Foodborne illnesses still remain a major health issue, as the WHO reported 600 million diseases and 420,000 deaths worldwide in 2010. Most of them were caused by pathogens like Campylobacter spp., Salmonella enterica, Escherichia coli, and Listeria monocytogenes. Due to the short shelf life of fresh meat and dairy products, a rapid detection of pathogens in contaminated food products is essential. Since reference methods for microbial food analysis require time-consuming nonselective and selective culturing procedures, the need for more efficient approaches is given. In this study, we employ superparamagnetic iron oxide nanoparticles (SPIONs) functionalized with the peptide KRQGRVEVLYRASWGTV derived from the salivary protein GP-340, to successfully remove different species of food-related microorganisms (Pseudomonas paracarnis, Campylobacter jejuni, Escherichia coli, Enterococcus faecalis, Salmonella enterica, and Listeria monocytogenes) from pure media and homogenates derived from retail meat products.
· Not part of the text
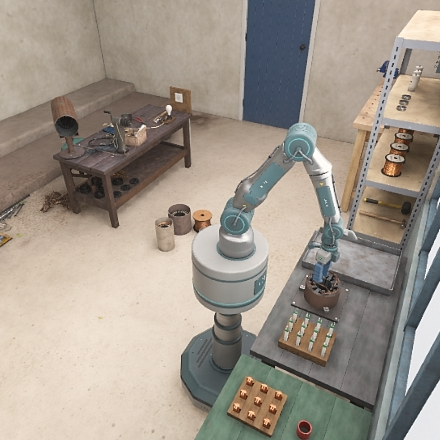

We discovered differences in extraction efficiencies from pure culture ranging from 18% (C. jejuni) to complete extraction (E. faecalis, L. monocytogenes and P. paracarnis) depending on the organism. It was also shown that L. monocytogenes could successfully be removed from co-culture with a high surplus of non-pathogenic P. paracarnis, and also from food matrices.

Key points

SPIONCitcan be functionalized with a GP-340 derived peptide (SPIONPep)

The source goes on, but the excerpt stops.